И я ответил стратегу:
— Самому не пришло бы в голову… в таком тумане. Но, знаешь ли, довелось однажды прочитать в книгах.
— Неплохо сказано, — оценил Демарат.
Внезапно конь под ним содрогнулся, и я, подняв с бровей свою лисью шапку, пристально посмотрел на него.
Стратег спал с лица.
— Что-нибудь случилось, Демарат? — осторожно посочувствовал я ему.
— Прости меня, гипербореец, — очень тихо сказал он.
— О чем ты? — сразу едва ли не до слёз растрогался я.
— Я — единственный, кто с самого начала не верил ни одному твоему слову. Мне приходилось встречать очень хороших фокусников… Очень хороших. Прости меня, теперь я прозрел. Теперь я знаю.
— Знаешь?!
— О том, что в книгах, которые тебе довелось прочесть, нет ни одного слова о Демарате, Мастере Этолийского Щита. Такого как бы не было… Что, в сущности, недалеко от истины. Но как ни крепись — не сожалеть об этом трудно.
— Демарат! — позвал я громко.
— Что? — удивился он.
— Ничего. Просто я назвал тебя по имени. Разве этого не достаточно?
Уголки губ стратега слабо задёргались, он положил мне руку на плечо и резким движением смахнул с куницы влагу, брызги полетели.
— Благодарю тебя, Николаос… Я открою тебе тайный способ уничтожения гуннской вони. Нужно пить хорошее эллинское или, на крайний случай, римское вино. Часто и помногу. Тогда оно выйдет из пор — и выбьет вонь.
Я тоже прозрел по-своему: вот чего не хватало Агасферу. Спиться! Но он, по всей видимости, был не слишком впечатлительным евреем.
Каталаунские поля остались уже далеко позади, когда я окончательно и равнодушно отчаялся — и смирился под лисьей шапкой на всю оставшуюся жизнь. Голые колени Демарата меня пугали — ни в эллины, ни в иудеи я не годился.
Но именно в тот день, когда я подружился с лисьей шапкой, — и решилась моя судьба.
— Что хочешь за Тулузу? — сурово вопросил меня Аттила.
Тонко, долгим клинком багровел закат. Как обычно в то лето — пронзительно холодало, и два варвара кутались в меха хищных зверьков.

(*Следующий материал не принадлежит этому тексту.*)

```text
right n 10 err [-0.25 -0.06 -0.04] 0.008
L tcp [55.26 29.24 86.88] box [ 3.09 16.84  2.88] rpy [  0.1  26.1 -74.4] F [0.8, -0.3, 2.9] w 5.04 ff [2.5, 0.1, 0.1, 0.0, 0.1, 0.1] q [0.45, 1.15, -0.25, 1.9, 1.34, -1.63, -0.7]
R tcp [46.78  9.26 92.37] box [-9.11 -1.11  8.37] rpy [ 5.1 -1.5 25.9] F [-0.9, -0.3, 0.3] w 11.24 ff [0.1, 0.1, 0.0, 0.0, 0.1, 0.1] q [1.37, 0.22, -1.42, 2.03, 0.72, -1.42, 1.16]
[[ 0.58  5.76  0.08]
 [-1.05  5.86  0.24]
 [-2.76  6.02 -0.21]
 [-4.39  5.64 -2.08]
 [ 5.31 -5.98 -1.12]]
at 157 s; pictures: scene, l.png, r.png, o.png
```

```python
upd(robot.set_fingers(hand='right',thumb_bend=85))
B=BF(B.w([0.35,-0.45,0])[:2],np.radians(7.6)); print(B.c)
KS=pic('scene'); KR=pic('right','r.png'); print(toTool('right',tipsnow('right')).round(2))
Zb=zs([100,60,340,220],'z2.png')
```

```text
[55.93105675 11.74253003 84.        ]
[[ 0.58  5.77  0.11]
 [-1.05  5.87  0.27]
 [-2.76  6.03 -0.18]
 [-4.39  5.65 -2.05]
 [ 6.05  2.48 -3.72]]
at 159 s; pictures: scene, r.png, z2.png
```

— Базилевс, что я мог заслужить?
— Каждый получает свою долю, и ты не лучше других, чтобы не брать ничего. Бери, сколько унесёшь… Ты еще не в своей Гиперборее.
И меня ткнули носом в огромный котел, полный византийских червонцев. Так я и подумал: «Червонцы…» Так меня и осенило!
— Базилевс, я оцениваю свой труд в двадцать золотых монет.
— Двадцать? — Аттила повернул голову и заинтересовался. — Где же ты хочешь их прогулять.
— В Риме! — выпалил я.
Шерсть мелких хищников вздыбилась на царе гуннов.
— В Риме?.. Я хочу посмотреть, как можно погулять в Риме всего на двадцать монет. Не легче, чем испепелить врага взглядом… Такое волшебство гораздо сильнее. Я хочу посмотреть. Возьми меня с собой в Рим, гипербореец… Что бледнеешь?
Я, действительно, бледнел и пропадал… Брать такого спутника никак не входило в мои планы.
— Не пугайся. Не стану тебе мешать. У меня там свое дело, я слишком долго его откладывал. У меня ведь есть римская невеста. Я поеду за ней, и мы вместе прогуляем твои двадцать монет. Римляне сойдут с ума от таких чудес.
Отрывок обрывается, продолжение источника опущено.